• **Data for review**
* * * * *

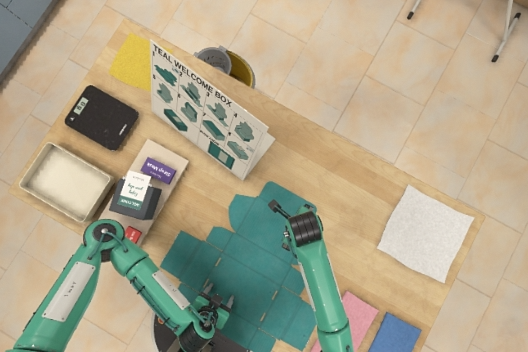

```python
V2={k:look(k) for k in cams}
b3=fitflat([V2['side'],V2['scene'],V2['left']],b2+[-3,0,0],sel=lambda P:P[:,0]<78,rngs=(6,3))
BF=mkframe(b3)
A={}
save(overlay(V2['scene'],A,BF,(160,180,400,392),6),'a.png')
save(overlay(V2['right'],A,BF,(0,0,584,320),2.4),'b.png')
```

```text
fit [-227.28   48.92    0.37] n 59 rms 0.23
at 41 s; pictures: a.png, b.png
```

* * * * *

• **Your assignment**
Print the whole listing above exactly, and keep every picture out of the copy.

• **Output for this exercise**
```python
V2={k:look(k) for k in cams}
b3=fitflat([V2['side'],V2['scene'],V2['left']],b2+[-3,0,0],sel=lambda P:P[:,0]<78,rngs=(6,3))
BF=mkframe(b3)
A={}
save(overlay(V2['scene'],A,BF,(160,180,400,392),6),'a.png')
save(overlay(V2['right'],A,BF,(0,0,584,320),2.4),'b.png')
```

```text
fit [-227.28   48.92    0.37] n 59 rms 0.23
at 41 s; pictures: a.png, b.png
```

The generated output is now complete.